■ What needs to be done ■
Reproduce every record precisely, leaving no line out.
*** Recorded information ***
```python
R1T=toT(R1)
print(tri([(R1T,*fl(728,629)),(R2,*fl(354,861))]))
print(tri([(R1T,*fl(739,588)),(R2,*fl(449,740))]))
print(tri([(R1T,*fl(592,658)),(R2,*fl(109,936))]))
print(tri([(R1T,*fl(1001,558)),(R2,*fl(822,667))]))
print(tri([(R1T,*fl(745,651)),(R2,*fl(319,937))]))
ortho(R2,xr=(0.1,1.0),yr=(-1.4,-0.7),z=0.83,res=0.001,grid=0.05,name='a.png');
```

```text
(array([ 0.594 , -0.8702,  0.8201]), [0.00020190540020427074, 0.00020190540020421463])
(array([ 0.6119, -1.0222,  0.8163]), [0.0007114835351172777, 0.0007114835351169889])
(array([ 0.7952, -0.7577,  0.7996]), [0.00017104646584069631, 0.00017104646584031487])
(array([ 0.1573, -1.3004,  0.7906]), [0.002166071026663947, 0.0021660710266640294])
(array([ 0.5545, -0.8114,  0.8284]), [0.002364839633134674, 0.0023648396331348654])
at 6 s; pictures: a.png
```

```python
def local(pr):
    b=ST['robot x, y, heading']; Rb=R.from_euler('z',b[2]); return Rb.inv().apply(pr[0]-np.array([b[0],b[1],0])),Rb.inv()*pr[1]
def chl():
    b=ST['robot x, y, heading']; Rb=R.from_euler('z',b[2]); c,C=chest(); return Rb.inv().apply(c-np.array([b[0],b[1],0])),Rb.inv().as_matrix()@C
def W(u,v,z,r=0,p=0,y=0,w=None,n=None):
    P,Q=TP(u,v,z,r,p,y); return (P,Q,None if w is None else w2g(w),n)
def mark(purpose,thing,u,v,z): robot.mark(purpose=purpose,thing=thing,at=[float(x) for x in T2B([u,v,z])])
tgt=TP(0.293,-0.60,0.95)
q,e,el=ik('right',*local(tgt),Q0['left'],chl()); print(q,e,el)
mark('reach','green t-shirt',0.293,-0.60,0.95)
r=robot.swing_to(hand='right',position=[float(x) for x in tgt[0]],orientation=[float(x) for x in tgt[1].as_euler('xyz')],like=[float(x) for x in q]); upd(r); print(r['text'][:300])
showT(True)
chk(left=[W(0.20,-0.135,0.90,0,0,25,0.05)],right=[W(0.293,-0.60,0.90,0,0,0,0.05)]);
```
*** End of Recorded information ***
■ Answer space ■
```python
R1T=toT(R1)
print(tri([(R1T,*fl(728,629)),(R2,*fl(354,861))]))
print(tri([(R1T,*fl(739,588)),(R2,*fl(449,740))]))
print(tri([(R1T,*fl(592,658)),(R2,*fl(109,936))]))
print(tri([(R1T,*fl(1001,558)),(R2,*fl(822,667))]))
print(tri([(R1T,*fl(745,651)),(R2,*fl(319,937))]))
ortho(R2,xr=(0.1,1.0),yr=(-1.4,-0.7),z=0.83,res=0.001,grid=0.05,name='a.png');
```

```text
(array([ 0.594 , -0.8702,  0.8201]), [0.00020190540020427074, 0.00020190540020421463])
(array([ 0.6119, -1.0222,  0.8163]), [0.0007114835351172777, 0.0007114835351169889])
(array([ 0.7952, -0.7577,  0.7996]), [0.00017104646584069631, 0.00017104646584031487])
(array([ 0.1573, -1.3004,  0.7906]), [0.002166071026663947, 0.0021660710266640294])
(array([ 0.5545, -0.8114,  0.8284]), [0.002364839633134674, 0.0023648396331348654])
at 6 s; pictures: a.png
```

```python
def local(pr):
    b=ST['robot x, y, heading']; Rb=R.from_euler('z',b[2]); return Rb.inv().apply(pr[0]-np.array([b[0],b[1],0])),Rb.inv()*pr[1]
def chl():
    b=ST['robot x, y, heading']; Rb=R.from_euler('z',b[2]); c,C=chest(); return Rb.inv().apply(c-np.array([b[0],b[1],0])),Rb.inv().as_matrix()@C
def W(u,v,z,r=0,p=0,y=0,w=None,n=None):
    P,Q=TP(u,v,z,r,p,y); return (P,Q,None if w is None else w2g(w),n)
def mark(purpose,thing,u,v,z): robot.mark(purpose=purpose,thing=thing,at=[float(x) for x in T2B([u,v,z])])
tgt=TP(0.293,-0.60,0.95)
q,e,el=ik('right',*local(tgt),Q0['left'],chl()); print(q,e,el)
mark('reach','green t-shirt',0.293,-0.60,0.95)
r=robot.swing_to(hand='right',position=[float(x) for x in tgt[0]],orientation=[float(x) for x in tgt[1].as_euler('xyz')],like=[float(x) for x in q]); upd(r); print(r['text'][:300])
showT(True)
chk(left=[W(0.20,-0.135,0.90,0,0,25,0.05)],right=[W(0.293,-0.60,0.90,0,0,0,0.05)]);
```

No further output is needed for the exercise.